The other reason we will not crack the code in each Dylan song is because Dylan, in creating his song, uses his own unique and deep set of life experiences and everchanging moods. There are so many personal and public inputs that go into every Dylan song, that it would not be reasonable or even possible for him to relate each song’s intended meaning to us, if indeed there is an intended meaning.

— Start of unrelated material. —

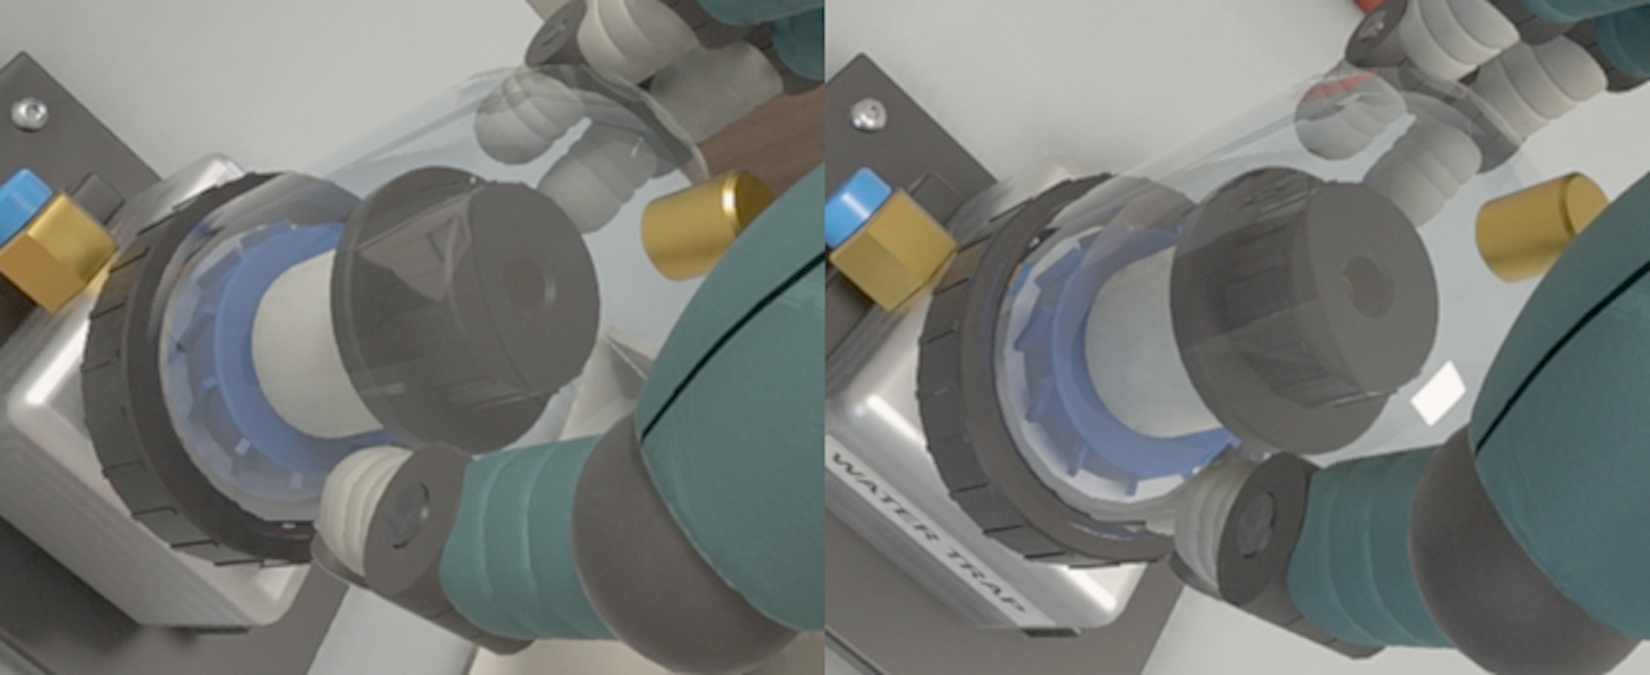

This doesn’t mean we should stop trying to interpret his songs. Our evolving interpretations is what gives each song, extended life.

Dylan, in creating his song, is like Dr. Frankenstein. His songs become living monsters. Each song has a life of their own. Our interpretations of Dylan songs help give each respective song, life. (Other artists covering and interpreting, musically, Dylan songs, sometimes in different genres, also give Dylan songs, extra-life). Through space or place and time, we give our interpretations and found meanings relevant to us, and which may resonate with other people.

Dylan songs are timeless because they are biblical in proportion. Dylan songs, which often borrow content and imagery from Bible sources, is very much like the Bible. They are both timeless.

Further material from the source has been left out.